Israel Evans israel@lith.com
Fri, 13 Jul 2001 10:31:52 -0700


D-Man,   You're Beautiful!  And so are all of you other people on this list!

Funny thing..  The problem I was having last night seemed to dissapear.  I'm
not sure exactly what I did, but everything works like you said it should.


And about that from module import * thing...  I think I've seen it said that
that was a bad thing to do so many times, the image became fixed in my head
and as a result floated to the top of my consciousness as the only right and
proper thing to do!   Curse this Deviant Brain of Mine!  &>;] 

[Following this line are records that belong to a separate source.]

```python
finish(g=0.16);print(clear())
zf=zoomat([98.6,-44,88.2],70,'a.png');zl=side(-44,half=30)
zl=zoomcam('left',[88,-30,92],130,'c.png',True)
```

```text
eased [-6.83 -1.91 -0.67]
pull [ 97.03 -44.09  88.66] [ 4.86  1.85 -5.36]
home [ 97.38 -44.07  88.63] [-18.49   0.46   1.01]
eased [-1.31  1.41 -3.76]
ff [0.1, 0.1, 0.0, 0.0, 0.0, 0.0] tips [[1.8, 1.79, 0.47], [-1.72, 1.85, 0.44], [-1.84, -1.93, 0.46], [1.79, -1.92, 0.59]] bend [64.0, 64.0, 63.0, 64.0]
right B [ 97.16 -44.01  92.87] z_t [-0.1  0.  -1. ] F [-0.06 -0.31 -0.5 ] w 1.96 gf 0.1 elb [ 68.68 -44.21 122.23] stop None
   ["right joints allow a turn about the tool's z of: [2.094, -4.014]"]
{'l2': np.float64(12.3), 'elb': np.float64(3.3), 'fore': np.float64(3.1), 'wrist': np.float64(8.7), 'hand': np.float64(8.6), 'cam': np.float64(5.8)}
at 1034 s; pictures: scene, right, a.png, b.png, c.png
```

-----Original Message-----
From: D-Man [mailto:dsh8290@rit.edu]
Sent: Thursday, July 12, 2001 8:04 PM
To: [tutor]
Subject: Re: [Tutor] raw string notation.


On Thu, Jul 12, 2001 at 06:25:58PM -0700, Israel Evans wrote:
| Excellent! Thank you!
| 
| I still have troubles with backslashes however...
| 
| In the files, that I'm searching, I'd like to sometimes be able to 
| have oldword and newword contain a \ character.

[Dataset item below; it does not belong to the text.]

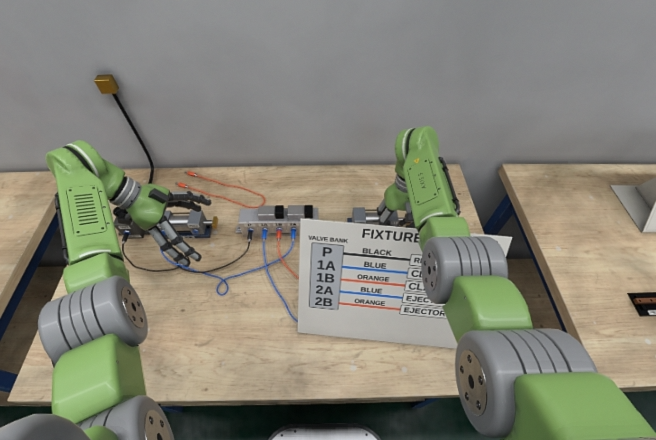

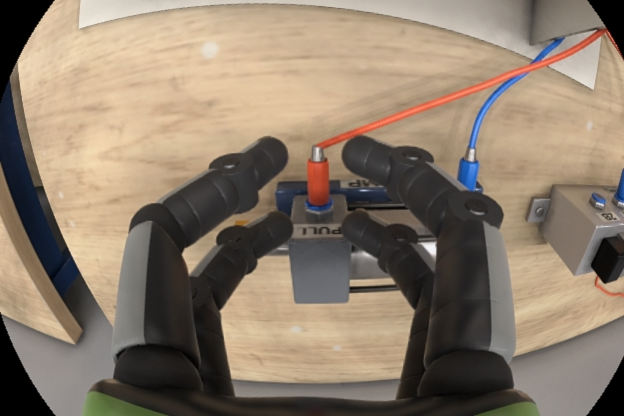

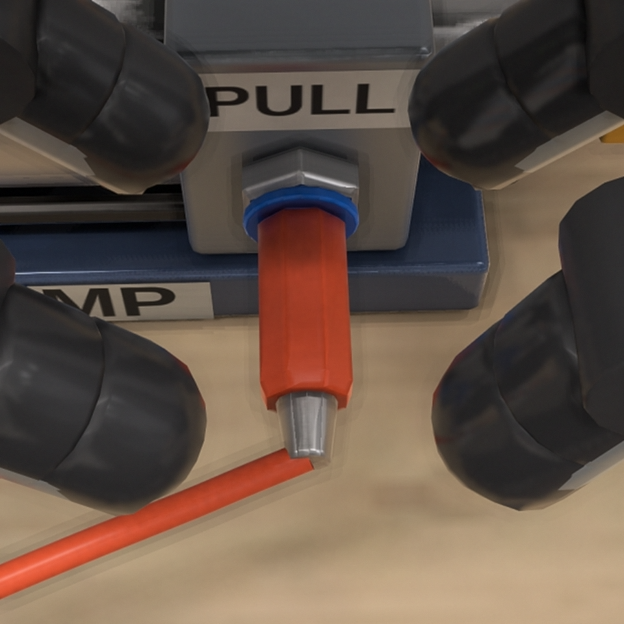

This shouldn't be a problem.

| def wordswap(filename, oldword, newword):
|     import fileinput    
|     from string import *

Bad, bad, bad.  Not only is from-import-* considererd poor style when
used at the module level, inside a function it has undefined
sematnics. I think it is also a bit slower, since it has to iterate
over all the names in the string module and then create a local name
to match it.  BTW, that would happen for each invocation of the
function.  You don't want that overhead.  Instead use "import string",
then use "string.replace" instead of "replace".

|     for line in fileinput.input(filename, 1):
          print "'%s'" % oldword
          print "'%s'" % newword
          print "'%s'" % line

print is an excellent debugging tool, and it totaly cross-platform
<wink>

|         newline = replace(line, oldword, newword)
|         print newline,
| 
| It seems that if oldword and newword contain a \ then they never
| find anything.  The files I'm searching contain paths to resources.
| Sometimes instead of changing oneword of the name of the resource, 
| I want to change both one of the Directories and the name of the resource.
| 
| It seems that this will work in the IDLE interpreter when I'm working 
| with a list, but not when I'm working with a file.  i.e. when in the 
| for loop I use
| 	for line in list:
| 		newline = replace(line, oldword, newword)
| 		print newline,
| 
| Does anybody know why and what I should do about it that I'm missing?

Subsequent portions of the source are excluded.